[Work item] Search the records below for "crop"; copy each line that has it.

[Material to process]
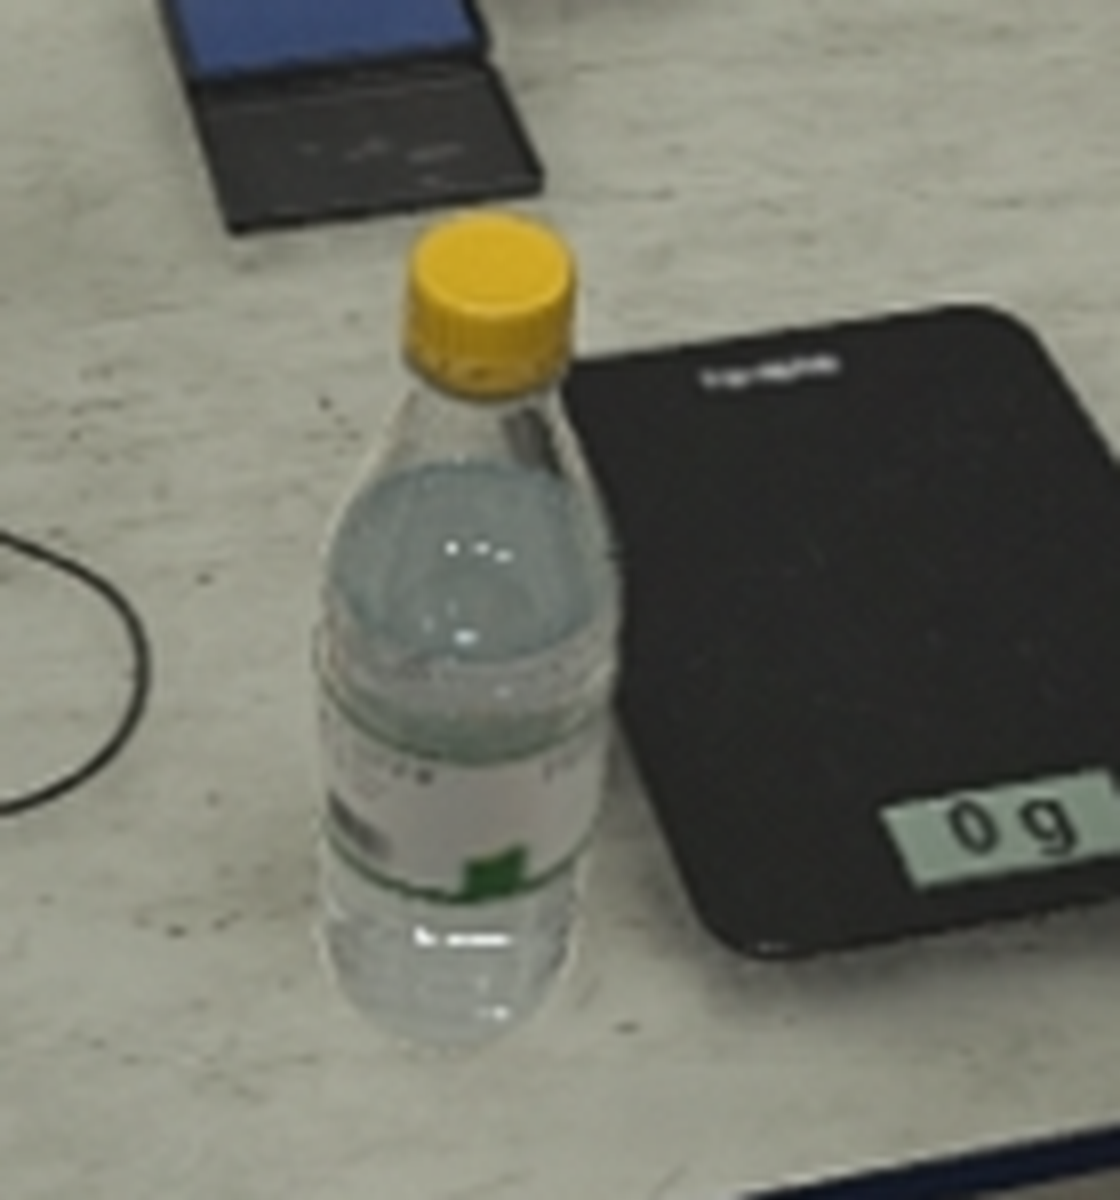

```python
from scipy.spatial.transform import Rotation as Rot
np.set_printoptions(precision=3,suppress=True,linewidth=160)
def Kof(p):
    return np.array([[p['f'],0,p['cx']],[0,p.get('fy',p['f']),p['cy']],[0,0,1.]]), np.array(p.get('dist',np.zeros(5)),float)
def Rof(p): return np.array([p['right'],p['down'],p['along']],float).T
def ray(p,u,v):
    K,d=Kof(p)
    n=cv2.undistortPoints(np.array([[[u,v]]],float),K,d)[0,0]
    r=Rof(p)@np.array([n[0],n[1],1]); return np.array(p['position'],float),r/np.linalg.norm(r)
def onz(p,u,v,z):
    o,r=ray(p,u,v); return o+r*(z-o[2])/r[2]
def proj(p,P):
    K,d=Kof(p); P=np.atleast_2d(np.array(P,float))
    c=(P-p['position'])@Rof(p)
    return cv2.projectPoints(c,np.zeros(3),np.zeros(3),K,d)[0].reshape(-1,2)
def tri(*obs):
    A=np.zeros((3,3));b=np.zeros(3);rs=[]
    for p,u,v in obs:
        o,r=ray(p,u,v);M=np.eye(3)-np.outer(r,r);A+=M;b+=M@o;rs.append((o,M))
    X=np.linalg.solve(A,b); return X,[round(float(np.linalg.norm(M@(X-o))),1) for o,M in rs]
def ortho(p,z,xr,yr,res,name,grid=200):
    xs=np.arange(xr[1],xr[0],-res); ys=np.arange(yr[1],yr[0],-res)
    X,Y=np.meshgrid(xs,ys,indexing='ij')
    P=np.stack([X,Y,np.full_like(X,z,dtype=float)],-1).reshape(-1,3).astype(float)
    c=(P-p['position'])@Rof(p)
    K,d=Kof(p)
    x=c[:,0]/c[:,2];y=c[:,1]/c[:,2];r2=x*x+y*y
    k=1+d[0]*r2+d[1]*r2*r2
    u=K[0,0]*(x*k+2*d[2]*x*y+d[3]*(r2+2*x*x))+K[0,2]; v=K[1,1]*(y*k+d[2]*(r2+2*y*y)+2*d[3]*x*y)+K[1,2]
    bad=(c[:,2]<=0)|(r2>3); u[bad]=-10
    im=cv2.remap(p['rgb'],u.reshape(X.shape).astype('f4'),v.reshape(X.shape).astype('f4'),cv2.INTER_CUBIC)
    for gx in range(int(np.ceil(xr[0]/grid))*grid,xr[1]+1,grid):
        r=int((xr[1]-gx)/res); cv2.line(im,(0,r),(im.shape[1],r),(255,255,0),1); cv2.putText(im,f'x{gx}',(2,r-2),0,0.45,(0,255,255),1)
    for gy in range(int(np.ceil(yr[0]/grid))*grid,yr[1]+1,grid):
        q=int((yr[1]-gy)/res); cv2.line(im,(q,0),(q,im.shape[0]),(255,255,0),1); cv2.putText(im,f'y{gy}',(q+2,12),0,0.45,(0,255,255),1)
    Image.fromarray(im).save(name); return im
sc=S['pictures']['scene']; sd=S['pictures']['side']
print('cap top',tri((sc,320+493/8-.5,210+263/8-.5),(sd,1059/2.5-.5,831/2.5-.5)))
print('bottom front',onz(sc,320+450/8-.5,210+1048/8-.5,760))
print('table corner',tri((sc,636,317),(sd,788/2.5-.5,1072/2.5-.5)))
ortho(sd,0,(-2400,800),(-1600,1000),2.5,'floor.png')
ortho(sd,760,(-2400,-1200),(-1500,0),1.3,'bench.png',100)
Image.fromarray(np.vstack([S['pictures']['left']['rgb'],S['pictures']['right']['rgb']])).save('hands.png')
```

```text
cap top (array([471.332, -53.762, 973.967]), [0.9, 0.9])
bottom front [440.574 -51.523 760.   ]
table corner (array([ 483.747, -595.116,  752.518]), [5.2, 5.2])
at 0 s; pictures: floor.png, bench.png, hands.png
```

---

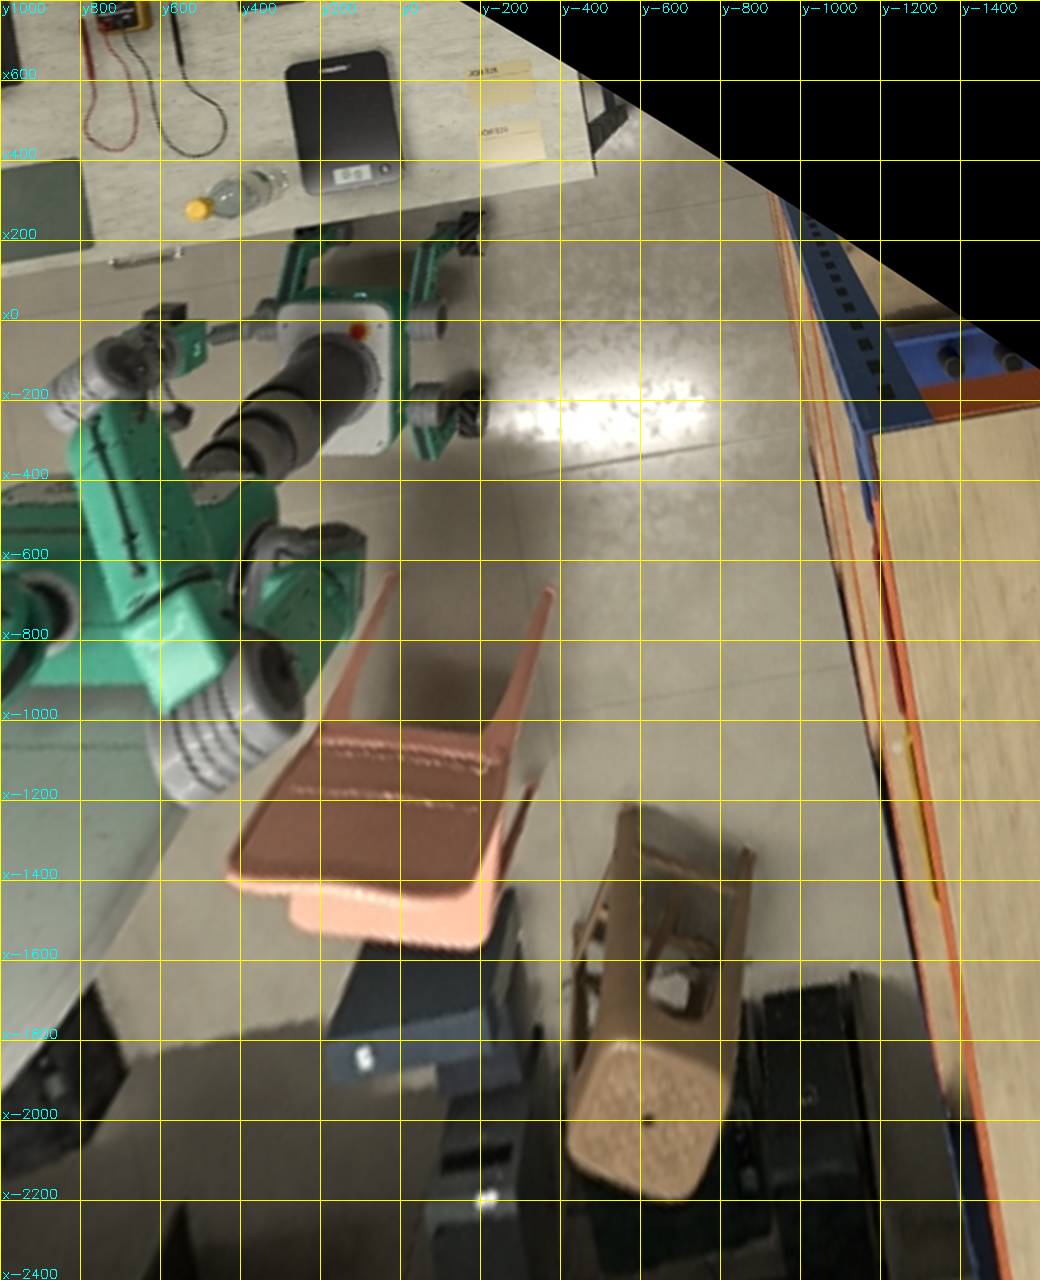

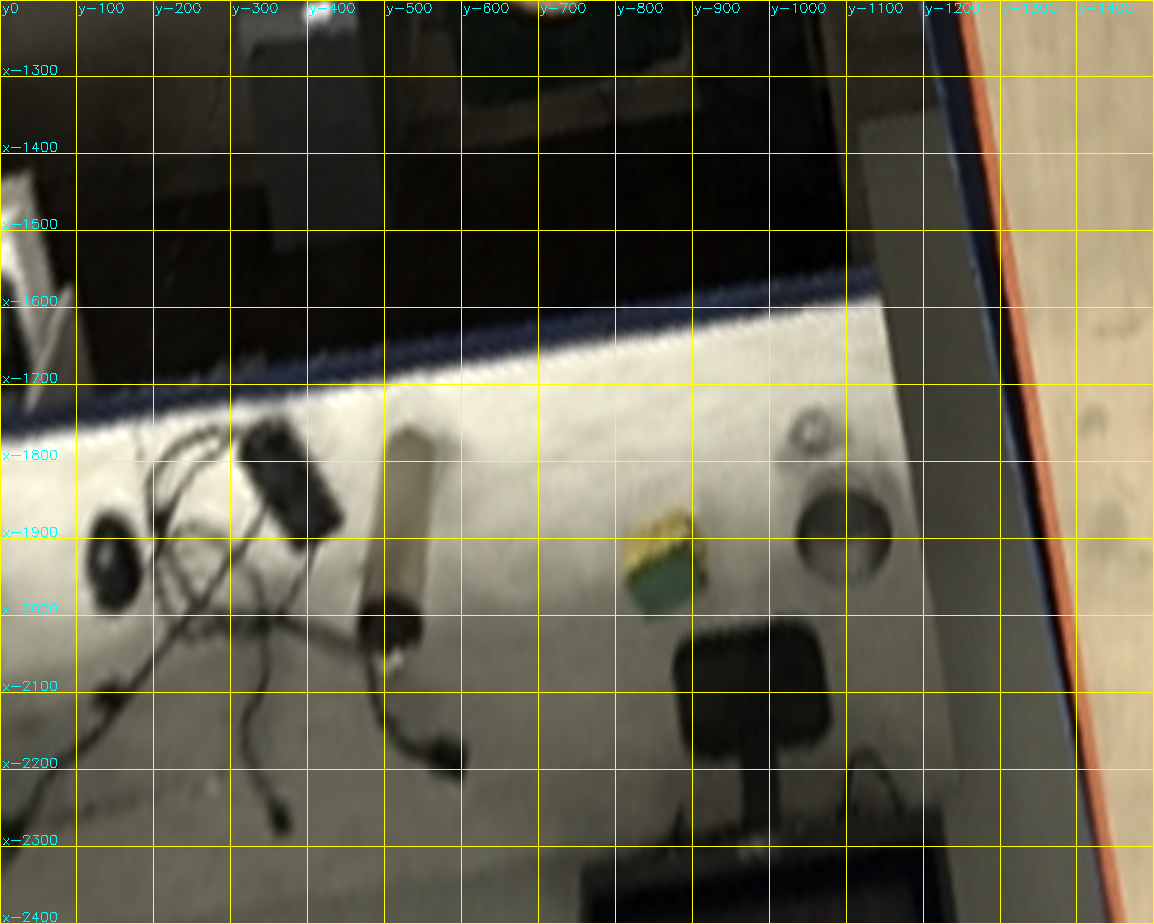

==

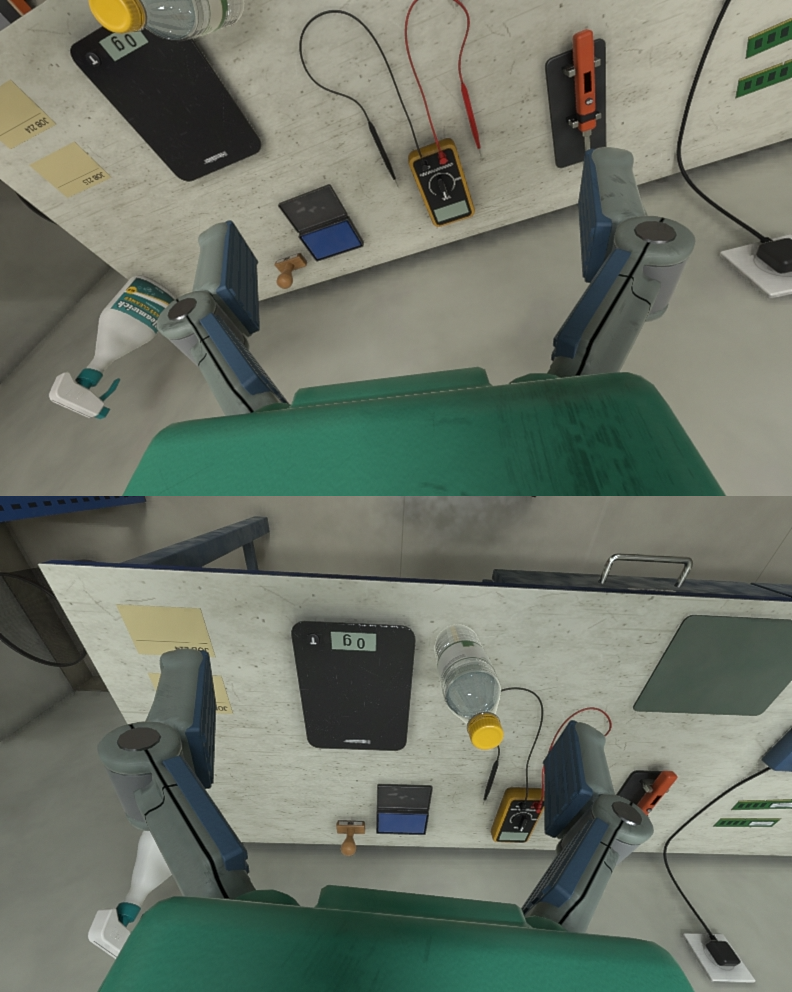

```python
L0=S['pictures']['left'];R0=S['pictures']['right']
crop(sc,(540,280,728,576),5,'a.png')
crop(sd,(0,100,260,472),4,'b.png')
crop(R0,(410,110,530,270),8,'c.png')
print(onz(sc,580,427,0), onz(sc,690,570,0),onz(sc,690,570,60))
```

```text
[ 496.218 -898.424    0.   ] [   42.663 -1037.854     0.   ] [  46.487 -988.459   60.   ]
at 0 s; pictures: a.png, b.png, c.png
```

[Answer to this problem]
crop(sc,(540,280,728,576),5,'a.png')
crop(sd,(0,100,260,472),4,'b.png')
crop(R0,(410,110,530,270),8,'c.png')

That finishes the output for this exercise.